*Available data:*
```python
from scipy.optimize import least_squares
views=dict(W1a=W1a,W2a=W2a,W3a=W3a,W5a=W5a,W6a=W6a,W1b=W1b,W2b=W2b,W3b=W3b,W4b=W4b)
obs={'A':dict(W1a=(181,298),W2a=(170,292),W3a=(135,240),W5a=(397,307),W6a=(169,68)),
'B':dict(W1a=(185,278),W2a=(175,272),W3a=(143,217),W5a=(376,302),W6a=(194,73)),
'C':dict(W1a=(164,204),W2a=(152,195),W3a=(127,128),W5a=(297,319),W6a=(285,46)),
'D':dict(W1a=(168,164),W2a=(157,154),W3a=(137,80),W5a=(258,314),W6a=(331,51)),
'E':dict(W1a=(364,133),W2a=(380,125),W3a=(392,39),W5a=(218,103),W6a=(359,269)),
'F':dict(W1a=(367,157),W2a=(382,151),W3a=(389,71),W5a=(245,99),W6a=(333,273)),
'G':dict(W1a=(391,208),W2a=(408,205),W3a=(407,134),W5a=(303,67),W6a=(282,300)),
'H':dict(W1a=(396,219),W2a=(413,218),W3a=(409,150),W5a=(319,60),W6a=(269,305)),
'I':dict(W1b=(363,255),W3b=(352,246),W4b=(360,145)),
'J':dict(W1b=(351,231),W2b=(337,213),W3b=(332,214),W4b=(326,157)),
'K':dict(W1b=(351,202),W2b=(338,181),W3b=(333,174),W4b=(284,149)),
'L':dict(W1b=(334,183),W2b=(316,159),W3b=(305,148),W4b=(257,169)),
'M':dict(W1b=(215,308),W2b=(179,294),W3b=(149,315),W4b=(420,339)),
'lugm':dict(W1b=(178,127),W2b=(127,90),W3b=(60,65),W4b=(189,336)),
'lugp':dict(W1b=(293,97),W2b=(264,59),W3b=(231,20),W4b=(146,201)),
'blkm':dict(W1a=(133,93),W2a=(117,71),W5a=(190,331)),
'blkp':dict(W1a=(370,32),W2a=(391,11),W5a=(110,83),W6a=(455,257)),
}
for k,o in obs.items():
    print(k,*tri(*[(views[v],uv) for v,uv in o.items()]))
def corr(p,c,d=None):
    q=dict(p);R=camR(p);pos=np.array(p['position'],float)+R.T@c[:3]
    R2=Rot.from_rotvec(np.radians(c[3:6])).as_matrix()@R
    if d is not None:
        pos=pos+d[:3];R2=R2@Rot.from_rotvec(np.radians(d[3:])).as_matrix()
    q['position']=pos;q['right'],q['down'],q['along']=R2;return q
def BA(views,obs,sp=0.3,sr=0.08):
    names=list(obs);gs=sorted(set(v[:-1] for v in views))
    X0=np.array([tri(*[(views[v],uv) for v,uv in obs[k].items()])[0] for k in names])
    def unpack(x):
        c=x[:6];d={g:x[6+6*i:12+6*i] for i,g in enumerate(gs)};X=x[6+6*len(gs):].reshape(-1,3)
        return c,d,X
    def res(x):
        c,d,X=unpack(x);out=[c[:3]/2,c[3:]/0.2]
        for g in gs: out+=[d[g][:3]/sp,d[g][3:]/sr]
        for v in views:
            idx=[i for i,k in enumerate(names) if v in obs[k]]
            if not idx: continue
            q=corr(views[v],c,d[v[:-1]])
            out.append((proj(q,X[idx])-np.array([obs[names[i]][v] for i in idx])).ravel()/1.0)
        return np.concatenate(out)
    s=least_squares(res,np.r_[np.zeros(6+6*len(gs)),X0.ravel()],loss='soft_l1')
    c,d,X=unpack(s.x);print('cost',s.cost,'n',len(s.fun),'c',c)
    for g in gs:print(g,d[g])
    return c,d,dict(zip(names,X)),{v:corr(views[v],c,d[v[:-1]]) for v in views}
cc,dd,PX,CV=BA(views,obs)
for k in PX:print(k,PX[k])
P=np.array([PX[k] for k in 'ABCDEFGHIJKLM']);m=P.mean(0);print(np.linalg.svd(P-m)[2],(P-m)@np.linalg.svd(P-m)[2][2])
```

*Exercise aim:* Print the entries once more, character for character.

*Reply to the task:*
```python
from scipy.optimize import least_squares
views=dict(W1a=W1a,W2a=W2a,W3a=W3a,W5a=W5a,W6a=W6a,W1b=W1b,W2b=W2b,W3b=W3b,W4b=W4b)
obs={'A':dict(W1a=(181,298),W2a=(170,292),W3a=(135,240),W5a=(397,307),W6a=(169,68)),
'B':dict(W1a=(185,278),W2a=(175,272),W3a=(143,217),W5a=(376,302),W6a=(194,73)),
'C':dict(W1a=(164,204),W2a=(152,195),W3a=(127,128),W5a=(297,319),W6a=(285,46)),
'D':dict(W1a=(168,164),W2a=(157,154),W3a=(137,80),W5a=(258,314),W6a=(331,51)),
'E':dict(W1a=(364,133),W2a=(380,125),W3a=(392,39),W5a=(218,103),W6a=(359,269)),
'F':dict(W1a=(367,157),W2a=(382,151),W3a=(389,71),W5a=(245,99),W6a=(333,273)),
'G':dict(W1a=(391,208),W2a=(408,205),W3a=(407,134),W5a=(303,67),W6a=(282,300)),
'H':dict(W1a=(396,219),W2a=(413,218),W3a=(409,150),W5a=(319,60),W6a=(269,305)),
'I':dict(W1b=(363,255),W3b=(352,246),W4b=(360,145)),
'J':dict(W1b=(351,231),W2b=(337,213),W3b=(332,214),W4b=(326,157)),
'K':dict(W1b=(351,202),W2b=(338,181),W3b=(333,174),W4b=(284,149)),
'L':dict(W1b=(334,183),W2b=(316,159),W3b=(305,148),W4b=(257,169)),
'M':dict(W1b=(215,308),W2b=(179,294),W3b=(149,315),W4b=(420,339)),
'lugm':dict(W1b=(178,127),W2b=(127,90),W3b=(60,65),W4b=(189,336)),
'lugp':dict(W1b=(293,97),W2b=(264,59),W3b=(231,20),W4b=(146,201)),
'blkm':dict(W1a=(133,93),W2a=(117,71),W5a=(190,331)),
'blkp':dict(W1a=(370,32),W2a=(391,11),W5a=(110,83),W6a=(455,257)),
}
for k,o in obs.items():
    print(k,*tri(*[(views[v],uv) for v,uv in o.items()]))
def corr(p,c,d=None):
    q=dict(p);R=camR(p);pos=np.array(p['position'],float)+R.T@c[:3]
    R2=Rot.from_rotvec(np.radians(c[3:6])).as_matrix()@R
    if d is not None:
        pos=pos+d[:3];R2=R2@Rot.from_rotvec(np.radians(d[3:])).as_matrix()
    q['position']=pos;q['right'],q['down'],q['along']=R2;return q
def BA(views,obs,sp=0.3,sr=0.08):
    names=list(obs);gs=sorted(set(v[:-1] for v in views))
    X0=np.array([tri(*[(views[v],uv) for v,uv in obs[k].items()])[0] for k in names])
    def unpack(x):
        c=x[:6];d={g:x[6+6*i:12+6*i] for i,g in enumerate(gs)};X=x[6+6*len(gs):].reshape(-1,3)
        return c,d,X
    def res(x):
        c,d,X=unpack(x);out=[c[:3]/2,c[3:]/0.2]
        for g in gs: out+=[d[g][:3]/sp,d[g][3:]/sr]
        for v in views:
            idx=[i for i,k in enumerate(names) if v in obs[k]]
            if not idx: continue
            q=corr(views[v],c,d[v[:-1]])
            out.append((proj(q,X[idx])-np.array([obs[names[i]][v] for i in idx])).ravel()/1.0)
        return np.concatenate(out)
    s=least_squares(res,np.r_[np.zeros(6+6*len(gs)),X0.ravel()],loss='soft_l1')
    c,d,X=unpack(s.x);print('cost',s.cost,'n',len(s.fun),'c',c)
    for g in gs:print(g,d[g])
    return c,d,dict(zip(names,X)),{v:corr(views[v],c,d[v[:-1]]) for v in views}
cc,dd,PX,CV=BA(views,obs)
for k in PX:print(k,PX[k])
P=np.array([PX[k] for k in 'ABCDEFGHIJKLM']);m=P.mean(0);print(np.linalg.svd(P-m)[2],(P-m)@np.linalg.svd(P-m)[2][2])
```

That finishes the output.